Crime contra patrimônio militar: Competência da Justiça Militar


Cabe à Justiça castrense julgar crime de militar contra patrimônio militar anterior à Lei 13.491

A Terceira Seção do Superior Tribunal de Justiça (STJ) decidiu que a Justiça castrense é competente para processar e julgar crime praticado por militar em atividade contra patrimônio sob a administração militar antes do advento da Lei 13.491/17.
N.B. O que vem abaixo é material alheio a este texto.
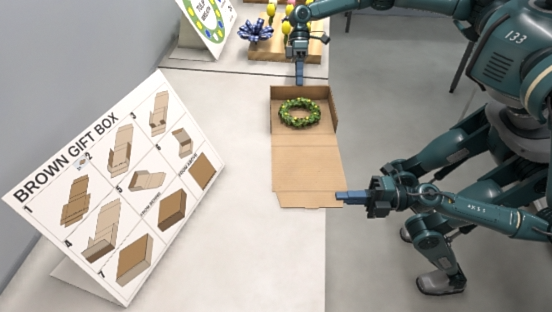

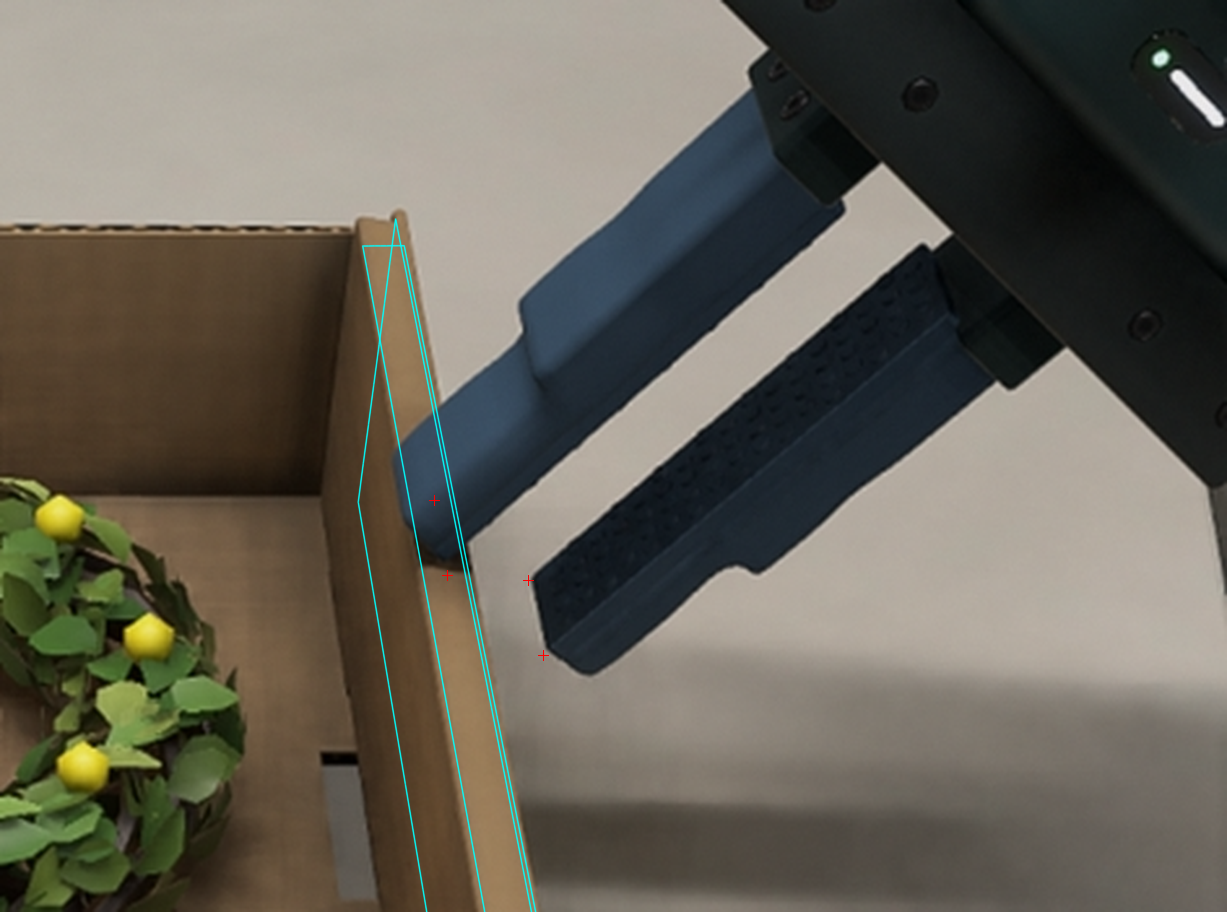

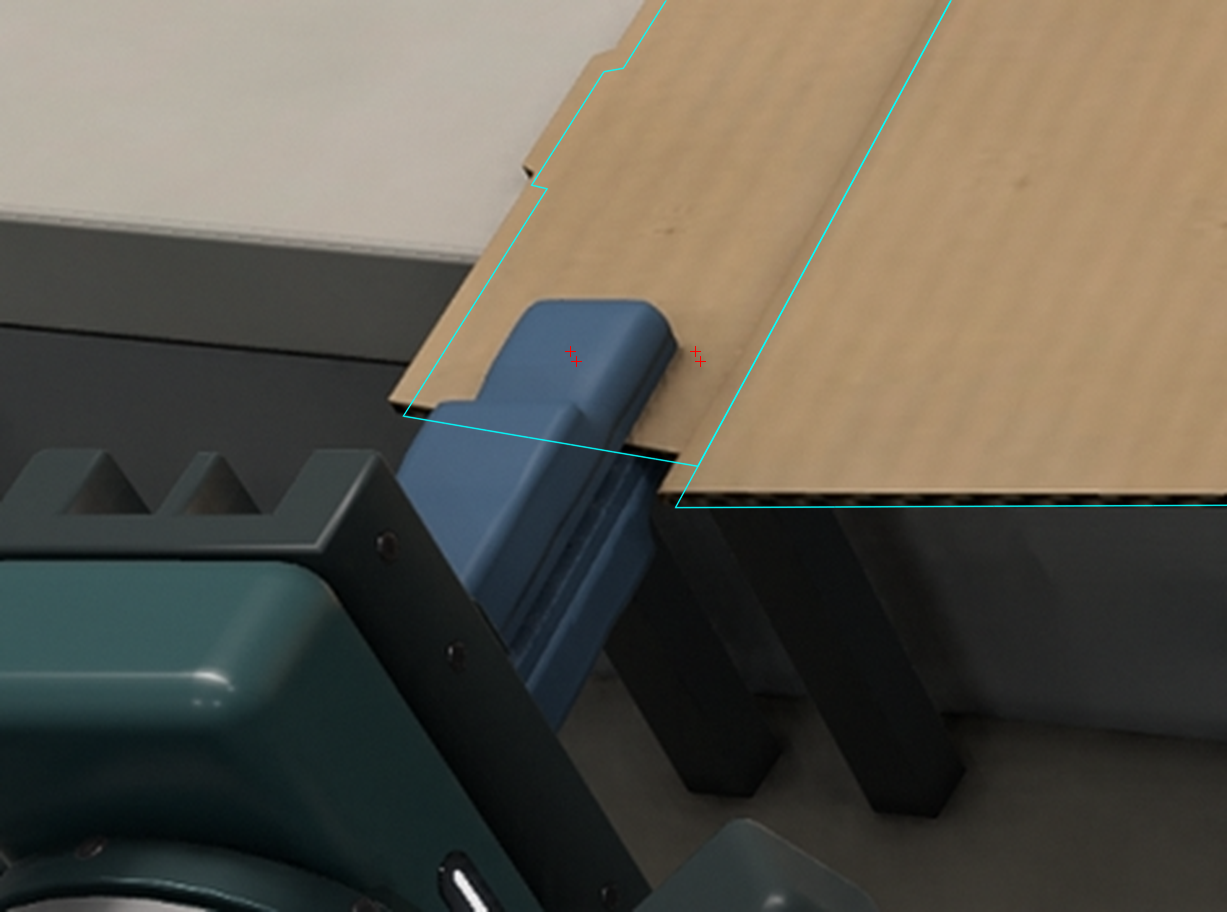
O conflito negativo de competência foi suscitado pela 1ª Circunscrição Judiciária Militar do Rio de Janeiro após a 4ª Vara Federal Criminal do estado, diante da nova redação dada ao Código Penal Militar, declinar da competência para julgar um comandante acusado de contratar, sem licitação, a empresa que realizaria obras em unidade do Exército.

O juízo suscitante entendeu que, pelo princípio da irretroatividade da lei penal, havendo modificação em regra própria do direito material, a aplicação a fatos anteriores à sua vigência somente é possível quando a nova lei introduz mudanças favoráveis à situação do réu.

Segundo a relatora do conflito, ministra Laurita Vaz, a nova redação alterou a própria definição de crime militar, “o que permite identificar a natureza material do regramento, mas também ampliou, por via reflexa, de modo substancial, a competência da Justiça Militar, o que constitui matéria de natureza processual”.

Caráter híbrido

Em seu voto, a ministra explicou que, como a lei pode ter caráter híbrido em temas relativos ao aspecto penal, a aplicação para fatos praticados antes de sua vigência somente será cabível em benefício do réu, conforme o disposto no artigo 2º, parágrafo 1º, do Código Penal Militar e no artigo 5º, inciso XL, da Constituição.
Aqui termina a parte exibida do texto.